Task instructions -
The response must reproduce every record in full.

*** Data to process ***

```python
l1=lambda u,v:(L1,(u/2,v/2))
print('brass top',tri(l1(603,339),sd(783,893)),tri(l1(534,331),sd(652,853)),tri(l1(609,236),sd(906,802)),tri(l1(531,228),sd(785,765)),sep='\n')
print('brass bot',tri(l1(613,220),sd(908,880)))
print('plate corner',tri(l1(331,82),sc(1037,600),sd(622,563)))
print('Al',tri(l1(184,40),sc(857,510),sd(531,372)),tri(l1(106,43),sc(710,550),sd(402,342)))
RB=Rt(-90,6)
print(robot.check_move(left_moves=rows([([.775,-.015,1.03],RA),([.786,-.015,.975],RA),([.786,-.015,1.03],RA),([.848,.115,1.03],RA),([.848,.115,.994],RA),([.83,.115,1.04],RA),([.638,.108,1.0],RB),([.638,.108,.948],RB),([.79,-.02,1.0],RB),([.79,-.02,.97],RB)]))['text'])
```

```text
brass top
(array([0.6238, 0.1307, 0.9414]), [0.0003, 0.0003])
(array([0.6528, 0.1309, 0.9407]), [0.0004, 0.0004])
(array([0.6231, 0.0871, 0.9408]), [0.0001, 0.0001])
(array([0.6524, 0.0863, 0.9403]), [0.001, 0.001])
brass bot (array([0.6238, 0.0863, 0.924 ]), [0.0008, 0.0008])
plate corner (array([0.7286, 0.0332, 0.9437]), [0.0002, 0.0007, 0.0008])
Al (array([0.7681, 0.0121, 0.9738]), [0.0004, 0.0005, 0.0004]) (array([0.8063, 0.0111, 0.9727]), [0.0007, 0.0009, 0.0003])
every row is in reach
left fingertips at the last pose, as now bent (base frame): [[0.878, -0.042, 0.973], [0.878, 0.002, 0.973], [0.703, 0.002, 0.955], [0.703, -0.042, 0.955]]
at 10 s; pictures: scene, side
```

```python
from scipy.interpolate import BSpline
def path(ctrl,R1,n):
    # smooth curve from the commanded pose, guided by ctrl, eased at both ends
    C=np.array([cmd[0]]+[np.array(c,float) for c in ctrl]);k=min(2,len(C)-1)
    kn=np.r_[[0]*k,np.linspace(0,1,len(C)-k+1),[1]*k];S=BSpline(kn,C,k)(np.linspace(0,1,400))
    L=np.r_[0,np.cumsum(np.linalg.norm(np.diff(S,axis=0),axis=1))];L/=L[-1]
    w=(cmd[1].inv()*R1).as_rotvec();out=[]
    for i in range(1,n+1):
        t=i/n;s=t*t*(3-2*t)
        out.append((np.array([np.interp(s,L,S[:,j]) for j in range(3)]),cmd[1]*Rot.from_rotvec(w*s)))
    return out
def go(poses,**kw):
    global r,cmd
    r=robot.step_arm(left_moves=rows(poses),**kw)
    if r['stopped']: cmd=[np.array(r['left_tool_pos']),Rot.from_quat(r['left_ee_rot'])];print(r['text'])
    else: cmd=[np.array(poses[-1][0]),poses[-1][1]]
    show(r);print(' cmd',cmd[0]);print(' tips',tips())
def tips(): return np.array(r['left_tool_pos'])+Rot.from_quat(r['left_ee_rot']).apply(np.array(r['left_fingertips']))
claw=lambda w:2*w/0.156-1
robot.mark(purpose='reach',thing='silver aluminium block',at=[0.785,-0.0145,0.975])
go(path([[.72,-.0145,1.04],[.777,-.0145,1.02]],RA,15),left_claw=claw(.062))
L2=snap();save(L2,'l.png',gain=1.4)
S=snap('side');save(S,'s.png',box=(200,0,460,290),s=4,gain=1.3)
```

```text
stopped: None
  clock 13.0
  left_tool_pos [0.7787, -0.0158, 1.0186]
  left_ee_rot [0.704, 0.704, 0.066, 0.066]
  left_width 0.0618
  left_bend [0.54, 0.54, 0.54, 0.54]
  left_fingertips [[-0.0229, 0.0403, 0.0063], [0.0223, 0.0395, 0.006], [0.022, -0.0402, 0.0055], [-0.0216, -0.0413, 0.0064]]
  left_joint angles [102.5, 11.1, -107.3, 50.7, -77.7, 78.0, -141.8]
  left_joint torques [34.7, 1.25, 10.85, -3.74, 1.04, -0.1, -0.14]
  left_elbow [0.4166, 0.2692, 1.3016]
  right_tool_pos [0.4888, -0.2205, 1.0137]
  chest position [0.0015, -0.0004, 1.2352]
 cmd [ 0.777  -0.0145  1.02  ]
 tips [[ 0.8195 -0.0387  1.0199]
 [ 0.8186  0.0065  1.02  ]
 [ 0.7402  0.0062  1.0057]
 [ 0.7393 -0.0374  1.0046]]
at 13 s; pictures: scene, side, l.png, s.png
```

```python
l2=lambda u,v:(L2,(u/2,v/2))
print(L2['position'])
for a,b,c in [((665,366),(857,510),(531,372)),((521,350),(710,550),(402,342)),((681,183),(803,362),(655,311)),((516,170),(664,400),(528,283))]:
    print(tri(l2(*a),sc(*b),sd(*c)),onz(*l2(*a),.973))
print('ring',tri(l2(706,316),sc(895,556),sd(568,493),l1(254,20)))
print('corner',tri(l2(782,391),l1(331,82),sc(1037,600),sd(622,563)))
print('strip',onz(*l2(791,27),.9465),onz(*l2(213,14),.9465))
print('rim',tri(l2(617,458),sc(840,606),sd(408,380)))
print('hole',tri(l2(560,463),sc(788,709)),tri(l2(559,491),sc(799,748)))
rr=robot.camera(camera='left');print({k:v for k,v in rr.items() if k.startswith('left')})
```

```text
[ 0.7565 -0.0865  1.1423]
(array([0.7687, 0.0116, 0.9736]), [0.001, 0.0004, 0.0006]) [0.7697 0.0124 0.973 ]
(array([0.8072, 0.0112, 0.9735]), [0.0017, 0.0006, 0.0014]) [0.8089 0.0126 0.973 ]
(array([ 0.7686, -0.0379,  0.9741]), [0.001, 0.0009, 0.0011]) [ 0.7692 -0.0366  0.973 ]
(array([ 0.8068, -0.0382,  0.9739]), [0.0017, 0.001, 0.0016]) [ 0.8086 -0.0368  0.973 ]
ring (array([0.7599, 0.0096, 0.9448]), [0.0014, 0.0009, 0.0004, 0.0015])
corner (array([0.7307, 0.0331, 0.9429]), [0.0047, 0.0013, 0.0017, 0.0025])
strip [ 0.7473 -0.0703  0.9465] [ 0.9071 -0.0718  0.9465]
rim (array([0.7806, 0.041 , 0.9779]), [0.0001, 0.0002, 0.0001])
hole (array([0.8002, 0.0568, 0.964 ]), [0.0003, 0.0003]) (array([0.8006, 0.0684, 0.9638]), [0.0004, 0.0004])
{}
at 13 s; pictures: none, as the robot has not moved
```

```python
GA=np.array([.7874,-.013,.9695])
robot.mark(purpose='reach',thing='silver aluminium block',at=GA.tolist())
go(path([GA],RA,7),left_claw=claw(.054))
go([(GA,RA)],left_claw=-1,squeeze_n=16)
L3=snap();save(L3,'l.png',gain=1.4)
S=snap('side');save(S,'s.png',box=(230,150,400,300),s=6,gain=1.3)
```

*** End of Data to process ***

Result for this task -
```python
l1=lambda u,v:(L1,(u/2,v/2))
print('brass top',tri(l1(603,339),sd(783,893)),tri(l1(534,331),sd(652,853)),tri(l1(609,236),sd(906,802)),tri(l1(531,228),sd(785,765)),sep='\n')
print('brass bot',tri(l1(613,220),sd(908,880)))
print('plate corner',tri(l1(331,82),sc(1037,600),sd(622,563)))
print('Al',tri(l1(184,40),sc(857,510),sd(531,372)),tri(l1(106,43),sc(710,550),sd(402,342)))
RB=Rt(-90,6)
print(robot.check_move(left_moves=rows([([.775,-.015,1.03],RA),([.786,-.015,.975],RA),([.786,-.015,1.03],RA),([.848,.115,1.03],RA),([.848,.115,.994],RA),([.83,.115,1.04],RA),([.638,.108,1.0],RB),([.638,.108,.948],RB),([.79,-.02,1.0],RB),([.79,-.02,.97],RB)]))['text'])
```

```text
brass top
(array([0.6238, 0.1307, 0.9414]), [0.0003, 0.0003])
(array([0.6528, 0.1309, 0.9407]), [0.0004, 0.0004])
(array([0.6231, 0.0871, 0.9408]), [0.0001, 0.0001])
(array([0.6524, 0.0863, 0.9403]), [0.001, 0.001])
brass bot (array([0.6238, 0.0863, 0.924 ]), [0.0008, 0.0008])
plate corner (array([0.7286, 0.0332, 0.9437]), [0.0002, 0.0007, 0.0008])
Al (array([0.7681, 0.0121, 0.9738]), [0.0004, 0.0005, 0.0004]) (array([0.8063, 0.0111, 0.9727]), [0.0007, 0.0009, 0.0003])
every row is in reach
left fingertips at the last pose, as now bent (base frame): [[0.878, -0.042, 0.973], [0.878, 0.002, 0.973], [0.703, 0.002, 0.955], [0.703, -0.042, 0.955]]
at 10 s; pictures: scene, side
```

```python
from scipy.interpolate import BSpline
def path(ctrl,R1,n):
    # smooth curve from the commanded pose, guided by ctrl, eased at both ends
    C=np.array([cmd[0]]+[np.array(c,float) for c in ctrl]);k=min(2,len(C)-1)
    kn=np.r_[[0]*k,np.linspace(0,1,len(C)-k+1),[1]*k];S=BSpline(kn,C,k)(np.linspace(0,1,400))
    L=np.r_[0,np.cumsum(np.linalg.norm(np.diff(S,axis=0),axis=1))];L/=L[-1]
    w=(cmd[1].inv()*R1).as_rotvec();out=[]
    for i in range(1,n+1):
        t=i/n;s=t*t*(3-2*t)
        out.append((np.array([np.interp(s,L,S[:,j]) for j in range(3)]),cmd[1]*Rot.from_rotvec(w*s)))
    return out
def go(poses,**kw):
    global r,cmd
    r=robot.step_arm(left_moves=rows(poses),**kw)
    if r['stopped']: cmd=[np.array(r['left_tool_pos']),Rot.from_quat(r['left_ee_rot'])];print(r['text'])
    else: cmd=[np.array(poses[-1][0]),poses[-1][1]]
    show(r);print(' cmd',cmd[0]);print(' tips',tips())
def tips(): return np.array(r['left_tool_pos'])+Rot.from_quat(r['left_ee_rot']).apply(np.array(r['left_fingertips']))
claw=lambda w:2*w/0.156-1
robot.mark(purpose='reach',thing='silver aluminium block',at=[0.785,-0.0145,0.975])
go(path([[.72,-.0145,1.04],[.777,-.0145,1.02]],RA,15),left_claw=claw(.062))
L2=snap();save(L2,'l.png',gain=1.4)
S=snap('side');save(S,'s.png',box=(200,0,460,290),s=4,gain=1.3)
```

```text
stopped: None
  clock 13.0
  left_tool_pos [0.7787, -0.0158, 1.0186]
  left_ee_rot [0.704, 0.704, 0.066, 0.066]
  left_width 0.0618
  left_bend [0.54, 0.54, 0.54, 0.54]
  left_fingertips [[-0.0229, 0.0403, 0.0063], [0.0223, 0.0395, 0.006], [0.022, -0.0402, 0.0055], [-0.0216, -0.0413, 0.0064]]
  left_joint angles [102.5, 11.1, -107.3, 50.7, -77.7, 78.0, -141.8]
  left_joint torques [34.7, 1.25, 10.85, -3.74, 1.04, -0.1, -0.14]
  left_elbow [0.4166, 0.2692, 1.3016]
  right_tool_pos [0.4888, -0.2205, 1.0137]
  chest position [0.0015, -0.0004, 1.2352]
 cmd [ 0.777  -0.0145  1.02  ]
 tips [[ 0.8195 -0.0387  1.0199]
 [ 0.8186  0.0065  1.02  ]
 [ 0.7402  0.0062  1.0057]
 [ 0.7393 -0.0374  1.0046]]
at 13 s; pictures: scene, side, l.png, s.png
```

```python
l2=lambda u,v:(L2,(u/2,v/2))
print(L2['position'])
for a,b,c in [((665,366),(857,510),(531,372)),((521,350),(710,550),(402,342)),((681,183),(803,362),(655,311)),((516,170),(664,400),(528,283))]:
    print(tri(l2(*a),sc(*b),sd(*c)),onz(*l2(*a),.973))
print('ring',tri(l2(706,316),sc(895,556),sd(568,493),l1(254,20)))
print('corner',tri(l2(782,391),l1(331,82),sc(1037,600),sd(622,563)))
print('strip',onz(*l2(791,27),.9465),onz(*l2(213,14),.9465))
print('rim',tri(l2(617,458),sc(840,606),sd(408,380)))
print('hole',tri(l2(560,463),sc(788,709)),tri(l2(559,491),sc(799,748)))
rr=robot.camera(camera='left');print({k:v for k,v in rr.items() if k.startswith('left')})
```

```text
[ 0.7565 -0.0865  1.1423]
(array([0.7687, 0.0116, 0.9736]), [0.001, 0.0004, 0.0006]) [0.7697 0.0124 0.973 ]
(array([0.8072, 0.0112, 0.9735]), [0.0017, 0.0006, 0.0014]) [0.8089 0.0126 0.973 ]
(array([ 0.7686, -0.0379,  0.9741]), [0.001, 0.0009, 0.0011]) [ 0.7692 -0.0366  0.973 ]
(array([ 0.8068, -0.0382,  0.9739]), [0.0017, 0.001, 0.0016]) [ 0.8086 -0.0368  0.973 ]
ring (array([0.7599, 0.0096, 0.9448]), [0.0014, 0.0009, 0.0004, 0.0015])
corner (array([0.7307, 0.0331, 0.9429]), [0.0047, 0.0013, 0.0017, 0.0025])
strip [ 0.7473 -0.0703  0.9465] [ 0.9071 -0.0718  0.9465]
rim (array([0.7806, 0.041 , 0.9779]), [0.0001, 0.0002, 0.0001])
hole (array([0.8002, 0.0568, 0.964 ]), [0.0003, 0.0003]) (array([0.8006, 0.0684, 0.9638]), [0.0004, 0.0004])
{}
at 13 s; pictures: none, as the robot has not moved
```

```python
GA=np.array([.7874,-.013,.9695])
robot.mark(purpose='reach',thing='silver aluminium block',at=GA.tolist())
go(path([GA],RA,7),left_claw=claw(.054))
go([(GA,RA)],left_claw=-1,squeeze_n=16)
L3=snap();save(L3,'l.png',gain=1.4)
S=snap('side');save(S,'s.png',box=(230,150,400,300),s=6,gain=1.3)
```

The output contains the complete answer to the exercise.